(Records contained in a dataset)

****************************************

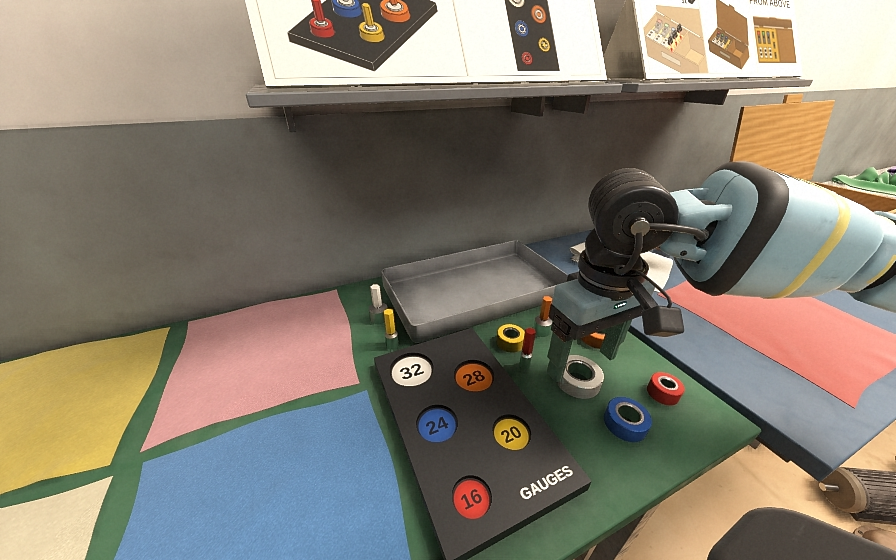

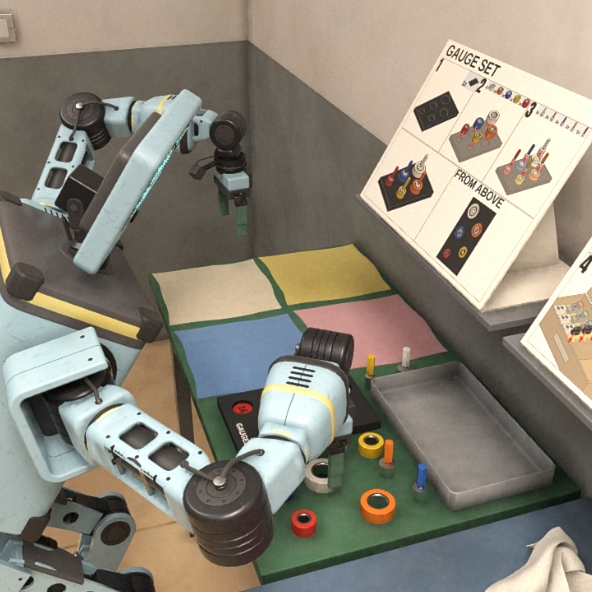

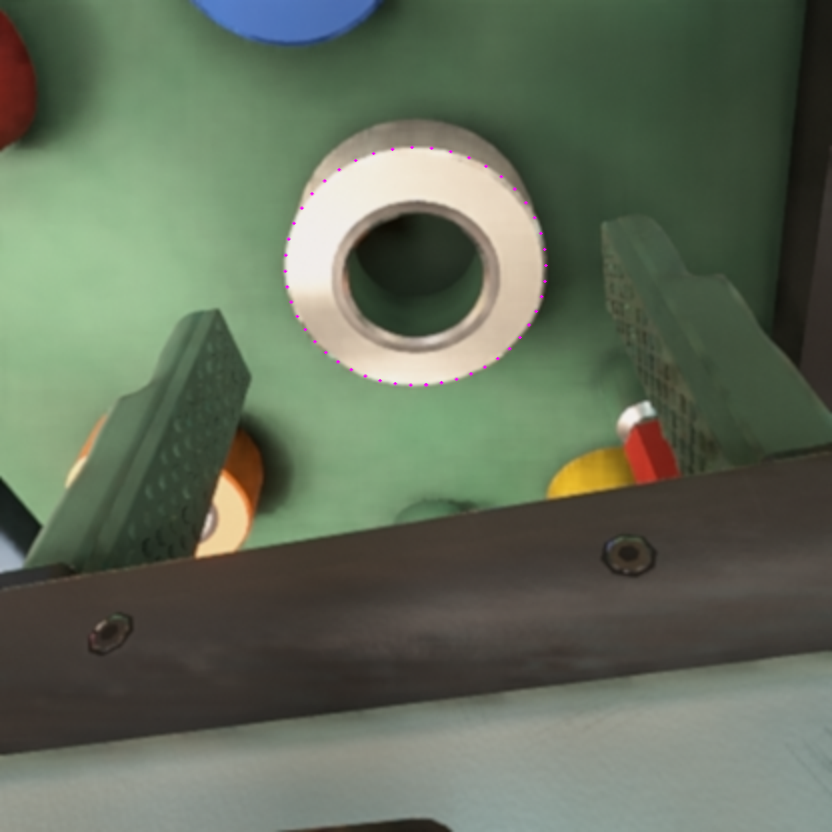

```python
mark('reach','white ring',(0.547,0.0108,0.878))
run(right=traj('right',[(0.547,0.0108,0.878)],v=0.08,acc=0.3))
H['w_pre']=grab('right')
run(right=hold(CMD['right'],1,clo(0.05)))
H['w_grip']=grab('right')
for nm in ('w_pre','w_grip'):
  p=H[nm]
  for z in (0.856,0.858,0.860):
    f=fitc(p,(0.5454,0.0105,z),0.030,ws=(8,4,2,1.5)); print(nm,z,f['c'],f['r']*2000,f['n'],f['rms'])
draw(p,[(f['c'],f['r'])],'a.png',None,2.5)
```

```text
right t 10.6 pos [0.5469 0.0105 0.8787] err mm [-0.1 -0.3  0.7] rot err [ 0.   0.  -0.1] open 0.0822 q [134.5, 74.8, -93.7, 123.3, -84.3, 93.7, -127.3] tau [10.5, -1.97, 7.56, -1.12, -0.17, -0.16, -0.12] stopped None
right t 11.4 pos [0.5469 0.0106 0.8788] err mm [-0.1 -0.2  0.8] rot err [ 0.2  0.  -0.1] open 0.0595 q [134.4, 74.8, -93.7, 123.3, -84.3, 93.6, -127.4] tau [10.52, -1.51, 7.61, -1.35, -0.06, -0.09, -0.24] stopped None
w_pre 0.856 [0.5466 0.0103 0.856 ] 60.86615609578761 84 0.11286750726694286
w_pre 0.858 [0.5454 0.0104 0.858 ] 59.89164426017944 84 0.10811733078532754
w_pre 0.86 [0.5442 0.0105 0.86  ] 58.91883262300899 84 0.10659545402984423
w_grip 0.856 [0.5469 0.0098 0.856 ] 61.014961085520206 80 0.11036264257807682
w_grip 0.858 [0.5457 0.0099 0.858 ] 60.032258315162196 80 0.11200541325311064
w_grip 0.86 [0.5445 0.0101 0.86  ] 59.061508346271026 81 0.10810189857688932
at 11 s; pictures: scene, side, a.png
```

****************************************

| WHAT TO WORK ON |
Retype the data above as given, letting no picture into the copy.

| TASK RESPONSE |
```python
mark('reach','white ring',(0.547,0.0108,0.878))
run(right=traj('right',[(0.547,0.0108,0.878)],v=0.08,acc=0.3))
H['w_pre']=grab('right')
run(right=hold(CMD['right'],1,clo(0.05)))
H['w_grip']=grab('right')
for nm in ('w_pre','w_grip'):
  p=H[nm]
  for z in (0.856,0.858,0.860):
    f=fitc(p,(0.5454,0.0105,z),0.030,ws=(8,4,2,1.5)); print(nm,z,f['c'],f['r']*2000,f['n'],f['rms'])
draw(p,[(f['c'],f['r'])],'a.png',None,2.5)
```

```text
right t 10.6 pos [0.5469 0.0105 0.8787] err mm [-0.1 -0.3  0.7] rot err [ 0.   0.  -0.1] open 0.0822 q [134.5, 74.8, -93.7, 123.3, -84.3, 93.7, -127.3] tau [10.5, -1.97, 7.56, -1.12, -0.17, -0.16, -0.12] stopped None
right t 11.4 pos [0.5469 0.0106 0.8788] err mm [-0.1 -0.2  0.8] rot err [ 0.2  0.  -0.1] open 0.0595 q [134.4, 74.8, -93.7, 123.3, -84.3, 93.6, -127.4] tau [10.52, -1.51, 7.61, -1.35, -0.06, -0.09, -0.24] stopped None
w_pre 0.856 [0.5466 0.0103 0.856 ] 60.86615609578761 84 0.11286750726694286
w_pre 0.858 [0.5454 0.0104 0.858 ] 59.89164426017944 84 0.10811733078532754
w_pre 0.86 [0.5442 0.0105 0.86  ] 58.91883262300899 84 0.10659545402984423
w_grip 0.856 [0.5469 0.0098 0.856 ] 61.014961085520206 80 0.11036264257807682
w_grip 0.858 [0.5457 0.0099 0.858 ] 60.032258315162196 80 0.11200541325311064
w_grip 0.86 [0.5445 0.0101 0.86  ] 59.061508346271026 81 0.10810189857688932
at 11 s; pictures: scene, side, a.png
```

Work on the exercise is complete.